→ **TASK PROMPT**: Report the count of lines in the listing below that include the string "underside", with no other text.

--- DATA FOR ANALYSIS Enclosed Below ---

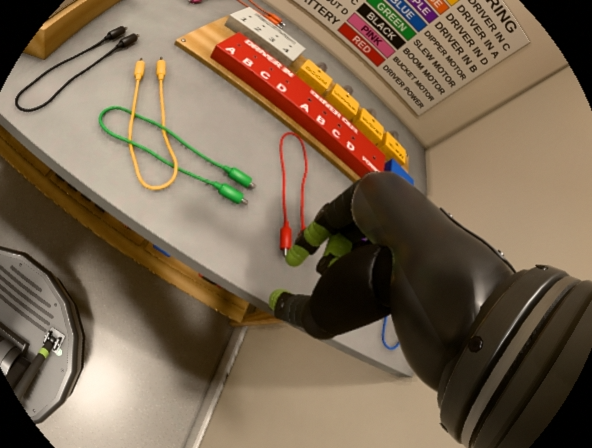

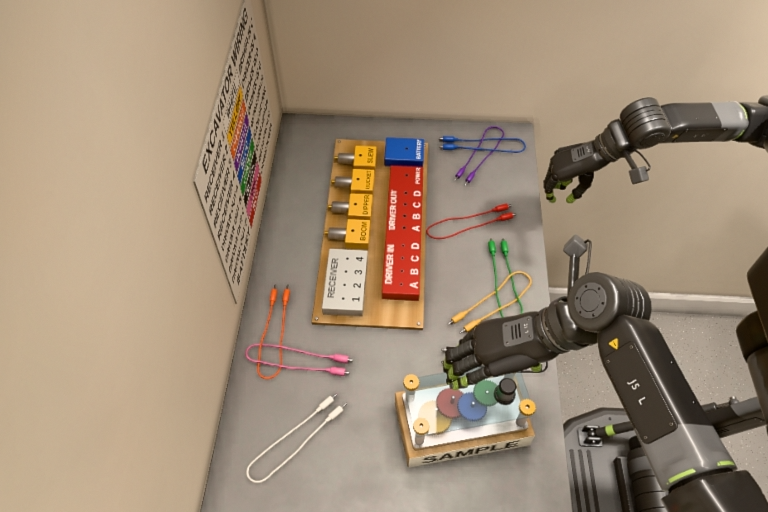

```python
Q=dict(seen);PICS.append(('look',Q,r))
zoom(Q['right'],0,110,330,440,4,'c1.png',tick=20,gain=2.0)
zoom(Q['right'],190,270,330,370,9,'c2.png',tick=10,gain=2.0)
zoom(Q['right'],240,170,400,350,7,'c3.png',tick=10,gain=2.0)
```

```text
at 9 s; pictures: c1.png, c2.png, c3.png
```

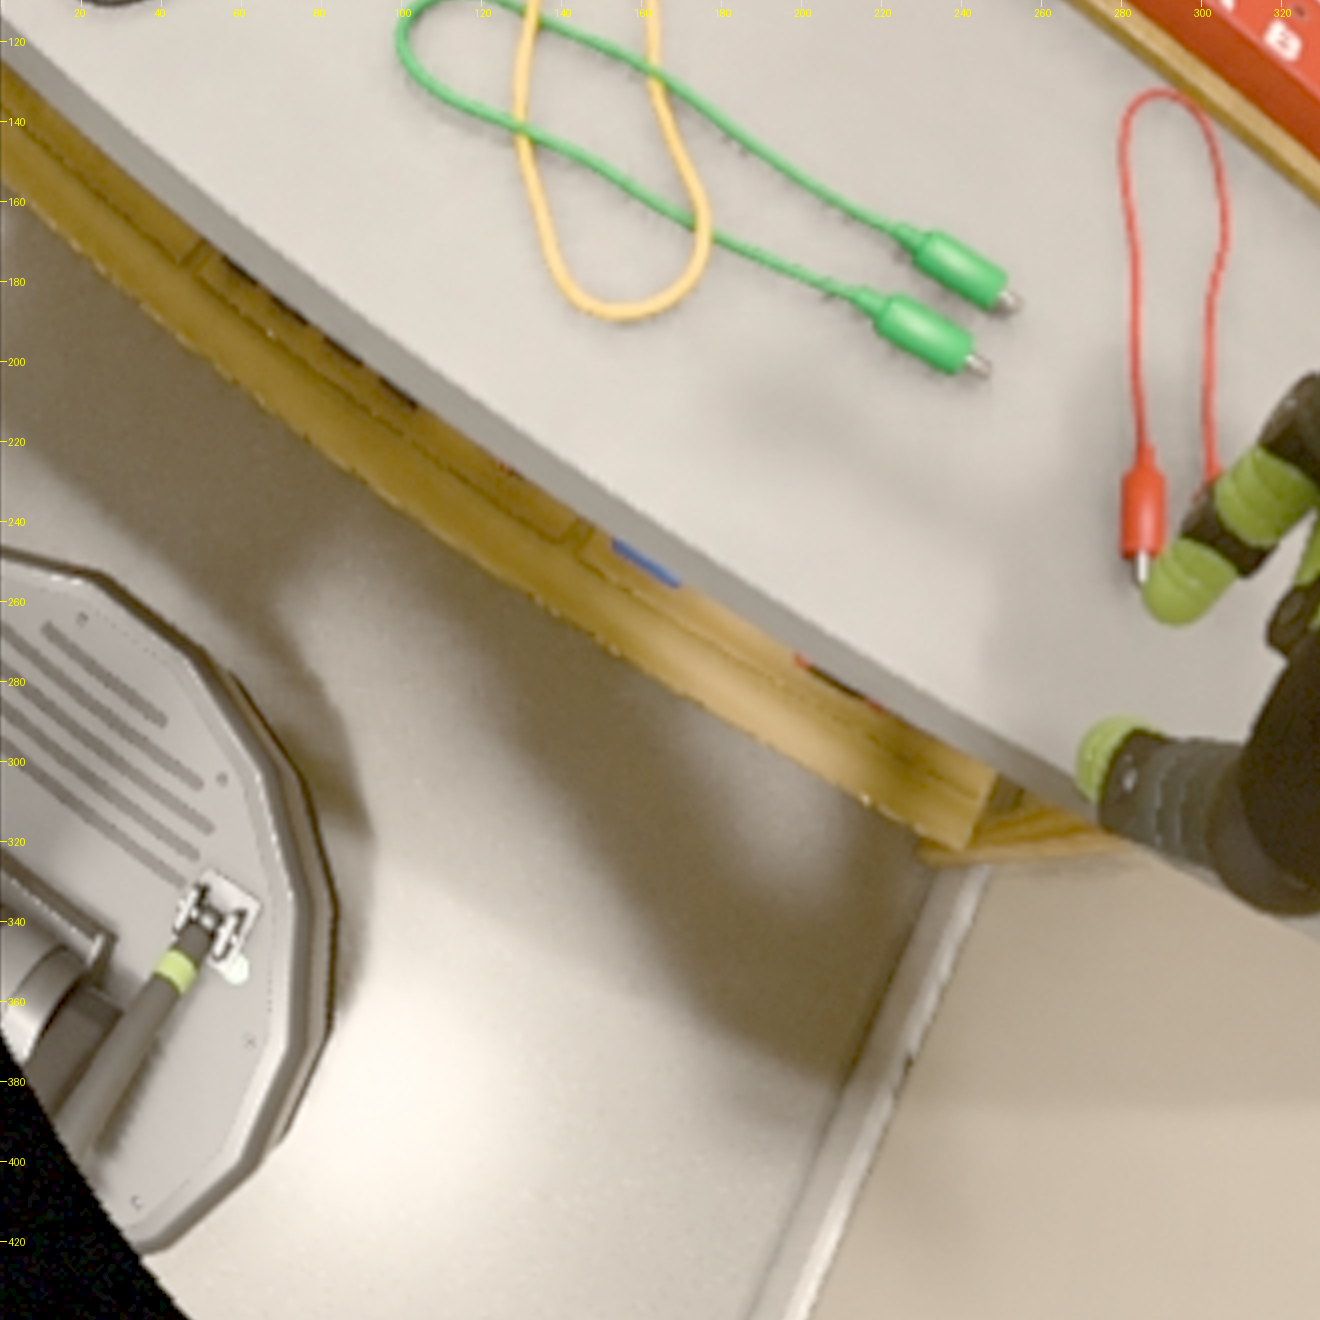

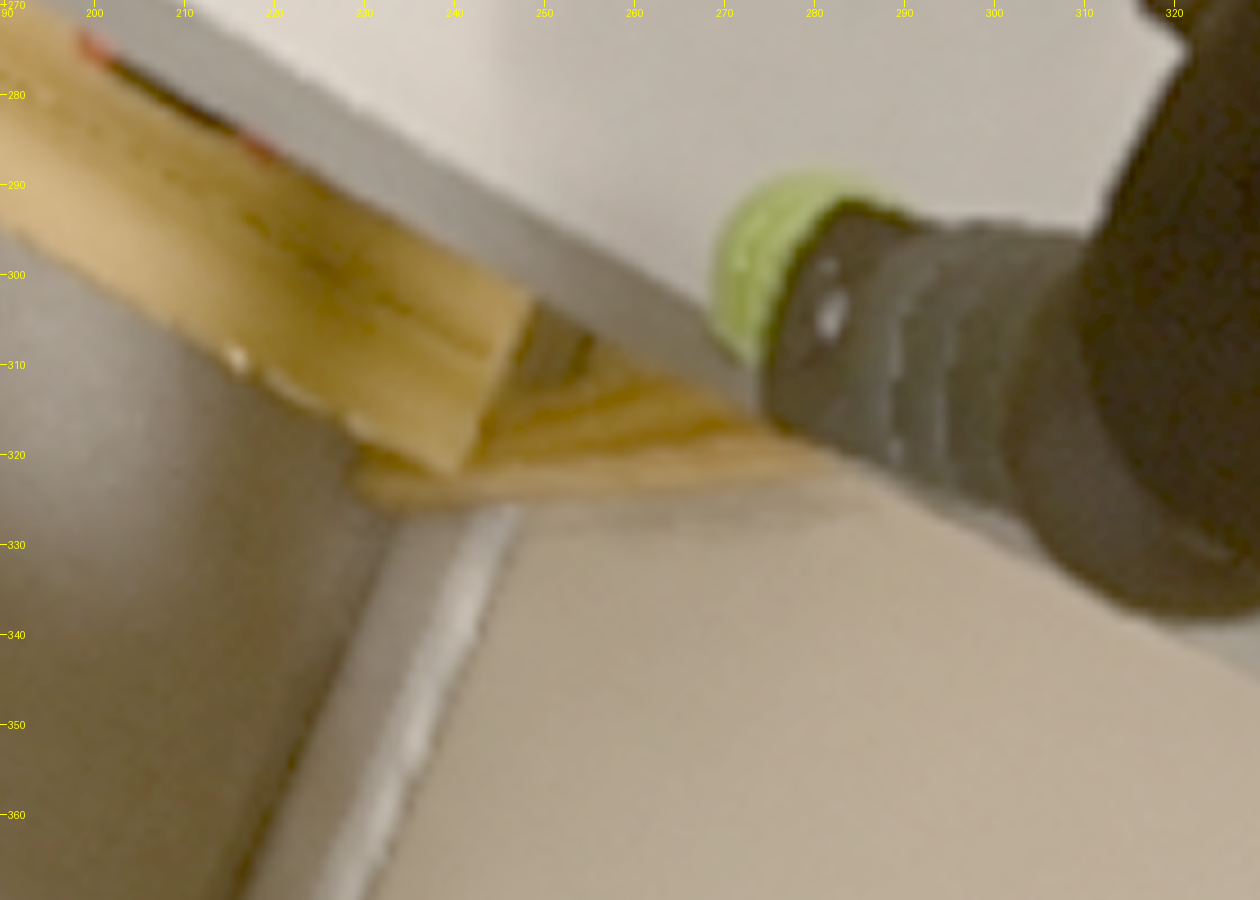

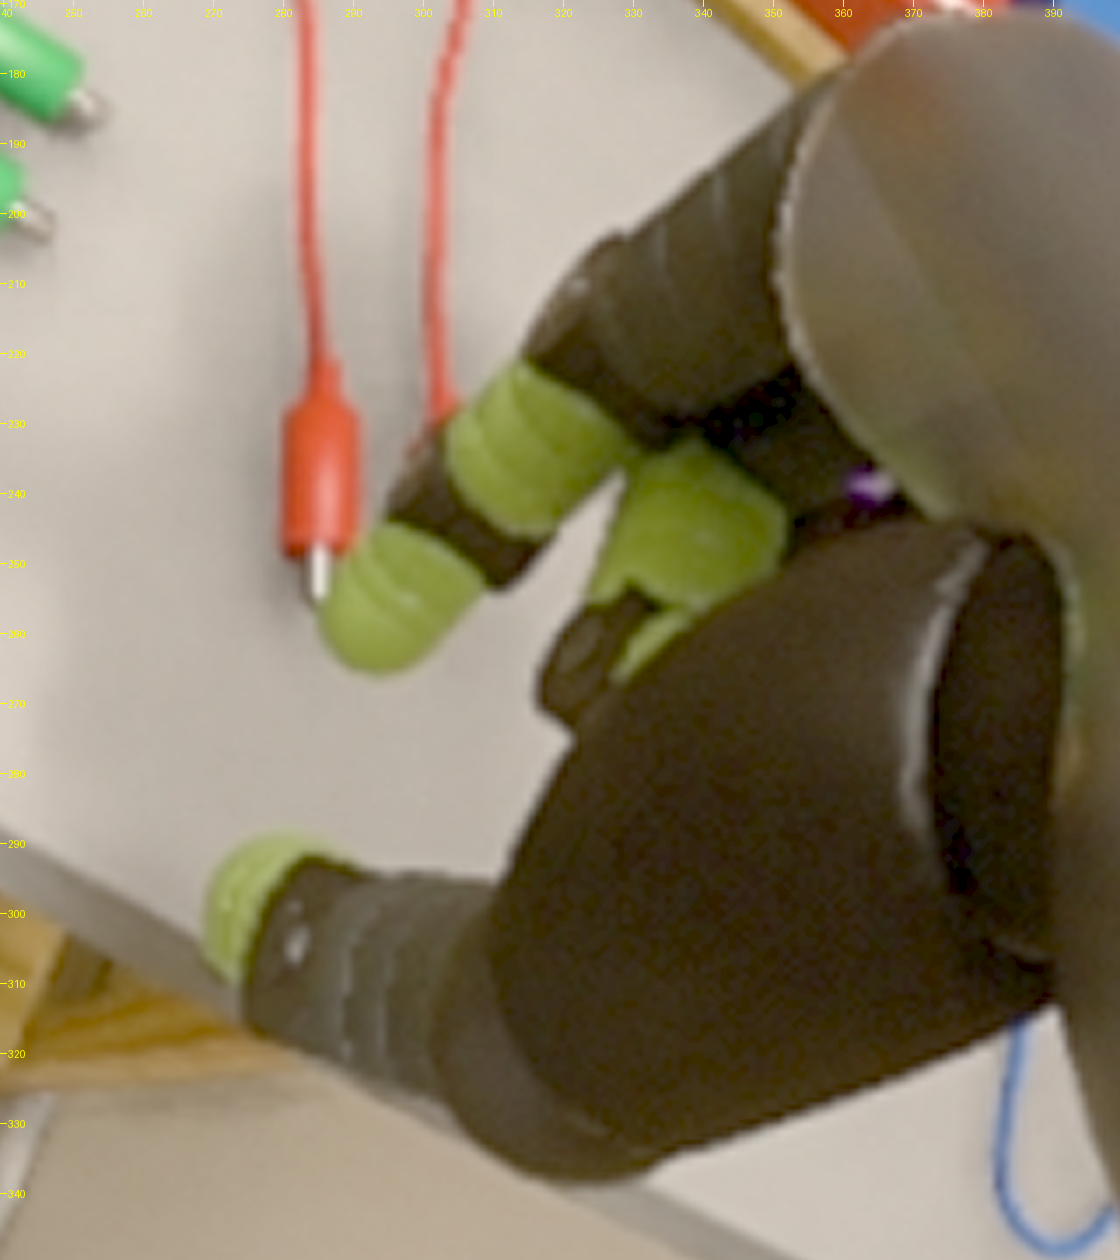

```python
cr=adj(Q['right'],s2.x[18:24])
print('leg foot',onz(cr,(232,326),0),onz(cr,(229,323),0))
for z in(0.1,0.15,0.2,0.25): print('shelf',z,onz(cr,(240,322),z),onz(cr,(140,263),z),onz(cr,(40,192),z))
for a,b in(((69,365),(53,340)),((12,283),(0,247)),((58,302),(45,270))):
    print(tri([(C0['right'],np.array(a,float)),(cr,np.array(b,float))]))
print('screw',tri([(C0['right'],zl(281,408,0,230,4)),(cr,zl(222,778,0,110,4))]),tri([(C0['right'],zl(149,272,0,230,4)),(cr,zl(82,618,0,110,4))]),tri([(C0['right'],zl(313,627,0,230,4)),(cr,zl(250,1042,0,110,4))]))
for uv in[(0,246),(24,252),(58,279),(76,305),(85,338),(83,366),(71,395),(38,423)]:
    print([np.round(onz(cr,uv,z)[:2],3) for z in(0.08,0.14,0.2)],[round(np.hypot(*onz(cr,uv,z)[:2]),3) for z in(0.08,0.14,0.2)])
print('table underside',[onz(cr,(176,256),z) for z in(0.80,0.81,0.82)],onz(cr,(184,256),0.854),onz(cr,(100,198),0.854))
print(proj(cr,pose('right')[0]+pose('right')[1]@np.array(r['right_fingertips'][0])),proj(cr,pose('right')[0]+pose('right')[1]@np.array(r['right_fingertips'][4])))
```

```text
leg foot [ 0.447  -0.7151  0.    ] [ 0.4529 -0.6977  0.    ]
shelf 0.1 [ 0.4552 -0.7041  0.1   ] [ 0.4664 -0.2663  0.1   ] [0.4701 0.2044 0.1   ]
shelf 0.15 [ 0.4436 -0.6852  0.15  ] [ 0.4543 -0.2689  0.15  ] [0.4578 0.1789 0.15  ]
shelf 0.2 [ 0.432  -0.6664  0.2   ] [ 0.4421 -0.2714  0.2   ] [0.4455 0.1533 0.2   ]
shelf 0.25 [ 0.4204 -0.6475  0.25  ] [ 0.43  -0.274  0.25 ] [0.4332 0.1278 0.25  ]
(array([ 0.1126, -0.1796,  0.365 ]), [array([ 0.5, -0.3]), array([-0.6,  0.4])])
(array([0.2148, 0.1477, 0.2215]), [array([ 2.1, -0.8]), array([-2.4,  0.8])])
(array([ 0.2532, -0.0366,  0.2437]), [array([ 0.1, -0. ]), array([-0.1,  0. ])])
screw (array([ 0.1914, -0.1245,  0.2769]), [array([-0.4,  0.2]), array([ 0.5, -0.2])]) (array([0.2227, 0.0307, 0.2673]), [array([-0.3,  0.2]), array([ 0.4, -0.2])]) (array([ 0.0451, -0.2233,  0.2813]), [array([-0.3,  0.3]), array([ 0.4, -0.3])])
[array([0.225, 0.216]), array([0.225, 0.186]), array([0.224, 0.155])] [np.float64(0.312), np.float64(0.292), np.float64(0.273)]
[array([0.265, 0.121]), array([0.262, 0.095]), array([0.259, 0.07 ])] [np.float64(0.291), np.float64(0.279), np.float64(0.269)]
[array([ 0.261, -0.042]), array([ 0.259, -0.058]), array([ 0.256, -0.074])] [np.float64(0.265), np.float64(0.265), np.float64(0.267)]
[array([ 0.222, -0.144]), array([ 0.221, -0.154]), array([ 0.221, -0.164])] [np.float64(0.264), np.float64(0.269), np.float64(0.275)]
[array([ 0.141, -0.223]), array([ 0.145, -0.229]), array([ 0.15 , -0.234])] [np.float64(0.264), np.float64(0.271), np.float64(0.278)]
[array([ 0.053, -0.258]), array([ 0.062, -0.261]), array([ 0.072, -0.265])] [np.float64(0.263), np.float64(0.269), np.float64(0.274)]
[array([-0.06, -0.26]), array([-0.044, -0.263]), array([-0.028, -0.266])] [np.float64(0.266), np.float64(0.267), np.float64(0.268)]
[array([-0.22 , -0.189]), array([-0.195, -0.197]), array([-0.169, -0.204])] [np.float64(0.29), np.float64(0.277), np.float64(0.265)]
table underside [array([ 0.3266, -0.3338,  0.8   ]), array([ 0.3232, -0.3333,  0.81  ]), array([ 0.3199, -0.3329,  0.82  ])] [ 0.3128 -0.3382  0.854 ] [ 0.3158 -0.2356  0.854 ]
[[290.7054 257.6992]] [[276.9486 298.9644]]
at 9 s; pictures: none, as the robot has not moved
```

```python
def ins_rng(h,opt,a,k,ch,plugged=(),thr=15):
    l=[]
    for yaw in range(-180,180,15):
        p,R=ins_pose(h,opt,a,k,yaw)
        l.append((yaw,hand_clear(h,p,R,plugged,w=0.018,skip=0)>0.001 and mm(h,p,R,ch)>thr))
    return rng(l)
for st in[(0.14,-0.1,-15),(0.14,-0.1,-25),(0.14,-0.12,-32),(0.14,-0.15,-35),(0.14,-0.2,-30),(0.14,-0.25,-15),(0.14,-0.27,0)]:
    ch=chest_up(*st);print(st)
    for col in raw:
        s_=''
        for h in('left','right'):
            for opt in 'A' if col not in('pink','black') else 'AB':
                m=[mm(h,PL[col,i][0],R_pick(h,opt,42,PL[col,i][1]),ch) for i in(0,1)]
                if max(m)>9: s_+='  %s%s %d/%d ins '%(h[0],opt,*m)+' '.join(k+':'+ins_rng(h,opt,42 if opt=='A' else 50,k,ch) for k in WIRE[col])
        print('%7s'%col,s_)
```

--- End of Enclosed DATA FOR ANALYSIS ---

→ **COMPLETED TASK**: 2